The 1963 March rallied nation-wide support for the civil rights cause. It was supported by many other left-wing organizations and individuals, not just the Socialist Party. Right-wing politicians, segregationists, and J. Edgar Hoover’s FBI used this to red-bait the march and to scare people away from participating.  But there was an avalanche of support.  This included Martin Luther King and his Southern Christian Leadership Conference (SCLC), the more moderate National Association for the Advance of Colored People (NAACP) and Urban League, some of the more liberal and radical trade unions, liberal groups, and a broad range of religious dominations and organizations—particularly students and youth throughout the country.
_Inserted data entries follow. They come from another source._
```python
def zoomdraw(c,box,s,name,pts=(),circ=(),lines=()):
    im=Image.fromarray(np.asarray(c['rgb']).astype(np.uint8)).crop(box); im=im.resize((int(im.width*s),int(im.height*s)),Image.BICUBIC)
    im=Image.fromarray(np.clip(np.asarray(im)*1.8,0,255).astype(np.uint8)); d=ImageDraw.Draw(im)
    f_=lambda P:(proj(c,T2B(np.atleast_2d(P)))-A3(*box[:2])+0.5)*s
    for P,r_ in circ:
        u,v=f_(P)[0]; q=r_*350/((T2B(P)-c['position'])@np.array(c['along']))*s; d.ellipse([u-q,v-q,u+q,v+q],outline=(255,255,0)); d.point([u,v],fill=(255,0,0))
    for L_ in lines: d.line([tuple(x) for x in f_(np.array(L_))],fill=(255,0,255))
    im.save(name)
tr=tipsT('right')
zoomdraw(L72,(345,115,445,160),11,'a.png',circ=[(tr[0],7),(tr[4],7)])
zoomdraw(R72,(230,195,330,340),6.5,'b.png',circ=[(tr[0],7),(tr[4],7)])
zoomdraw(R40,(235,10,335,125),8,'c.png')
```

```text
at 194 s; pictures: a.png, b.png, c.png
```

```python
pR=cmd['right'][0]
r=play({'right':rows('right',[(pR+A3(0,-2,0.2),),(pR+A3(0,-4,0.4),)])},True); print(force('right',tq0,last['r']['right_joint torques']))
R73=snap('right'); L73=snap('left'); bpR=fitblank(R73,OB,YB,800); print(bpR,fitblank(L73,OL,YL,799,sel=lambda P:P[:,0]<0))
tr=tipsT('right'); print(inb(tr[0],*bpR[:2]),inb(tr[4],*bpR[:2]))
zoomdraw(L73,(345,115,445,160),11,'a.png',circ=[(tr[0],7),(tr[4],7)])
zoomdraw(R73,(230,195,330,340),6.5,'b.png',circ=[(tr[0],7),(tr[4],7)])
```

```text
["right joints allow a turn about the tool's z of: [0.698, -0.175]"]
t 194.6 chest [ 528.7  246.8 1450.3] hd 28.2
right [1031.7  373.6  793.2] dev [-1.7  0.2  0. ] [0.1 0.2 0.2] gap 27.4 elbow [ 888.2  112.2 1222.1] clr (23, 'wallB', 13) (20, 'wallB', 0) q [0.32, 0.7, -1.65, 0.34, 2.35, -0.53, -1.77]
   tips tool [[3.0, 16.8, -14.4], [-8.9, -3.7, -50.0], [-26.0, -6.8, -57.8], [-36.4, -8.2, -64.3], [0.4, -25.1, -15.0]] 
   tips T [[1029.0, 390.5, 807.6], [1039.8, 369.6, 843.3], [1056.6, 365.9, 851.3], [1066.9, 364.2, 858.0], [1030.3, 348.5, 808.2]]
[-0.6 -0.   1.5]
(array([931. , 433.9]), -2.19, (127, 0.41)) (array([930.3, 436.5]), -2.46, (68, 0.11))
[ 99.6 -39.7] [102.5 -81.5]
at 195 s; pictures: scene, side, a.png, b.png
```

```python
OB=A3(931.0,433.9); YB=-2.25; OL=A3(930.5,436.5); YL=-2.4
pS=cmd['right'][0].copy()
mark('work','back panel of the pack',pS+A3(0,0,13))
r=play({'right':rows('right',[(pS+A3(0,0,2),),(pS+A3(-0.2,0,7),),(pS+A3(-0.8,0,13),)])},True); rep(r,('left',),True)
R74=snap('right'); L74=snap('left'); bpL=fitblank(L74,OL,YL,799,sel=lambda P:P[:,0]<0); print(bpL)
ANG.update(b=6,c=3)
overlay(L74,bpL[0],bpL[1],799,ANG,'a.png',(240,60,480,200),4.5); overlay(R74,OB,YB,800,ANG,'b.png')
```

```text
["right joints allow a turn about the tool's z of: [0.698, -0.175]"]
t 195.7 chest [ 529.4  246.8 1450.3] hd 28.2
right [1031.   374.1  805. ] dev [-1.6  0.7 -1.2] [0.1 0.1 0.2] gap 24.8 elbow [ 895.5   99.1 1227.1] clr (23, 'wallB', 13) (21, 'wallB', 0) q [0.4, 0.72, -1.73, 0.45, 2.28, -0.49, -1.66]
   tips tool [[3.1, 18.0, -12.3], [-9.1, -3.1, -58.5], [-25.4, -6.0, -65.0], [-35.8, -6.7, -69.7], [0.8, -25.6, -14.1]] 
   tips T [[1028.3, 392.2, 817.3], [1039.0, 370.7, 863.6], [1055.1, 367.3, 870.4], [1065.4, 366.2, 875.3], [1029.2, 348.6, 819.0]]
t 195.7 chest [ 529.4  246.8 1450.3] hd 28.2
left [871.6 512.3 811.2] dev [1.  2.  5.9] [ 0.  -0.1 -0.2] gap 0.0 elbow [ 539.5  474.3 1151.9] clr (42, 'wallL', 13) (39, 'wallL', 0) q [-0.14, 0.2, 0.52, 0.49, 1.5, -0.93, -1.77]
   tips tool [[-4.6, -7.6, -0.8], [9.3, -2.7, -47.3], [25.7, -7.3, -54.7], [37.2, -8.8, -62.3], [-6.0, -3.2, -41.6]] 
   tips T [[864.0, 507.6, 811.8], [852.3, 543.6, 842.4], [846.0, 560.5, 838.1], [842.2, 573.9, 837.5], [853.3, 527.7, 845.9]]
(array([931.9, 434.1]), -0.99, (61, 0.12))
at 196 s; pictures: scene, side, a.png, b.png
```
Randolph and Rustin were convinced that racism had deep economic roots in the United States. Its economic impact on the majority of people—the diverse and racially divided working class—not only was devastating for African Americans and other people of color, but also undermined the quality of life of so-called “white” workers as well. They believed that it was necessary to link the struggle for racial justice with the struggle for economic justice.  The 1963 action was called a March for Jobs and Freedom.  Immediately after the March, the Socialist Party drew together a broad conference of more than 400 key activists to develop practical perspectives for overcoming the economic sources of institutional racism.  This culminated, over the next three years, in development of the Freedom Budget for All Americans.

Joining Randolph and Rustin in this effort was Leon H. Keyserling, previously involved in developing economic policy in the Roosevelt and Truman administrations. Michael Harrington—whose classic exposé of poverty, The Other America, had been a best-seller—also played a role, as did economists associated with the AFL-CIO.  The best-known advocate was Martin Luther King, Jr.  Endorsed by hundreds prominent of civil rights activists, trade unionists, academics, religious figures, and others, it projected a dramatic power shift and reordering of priorities that would have changed the course of our history.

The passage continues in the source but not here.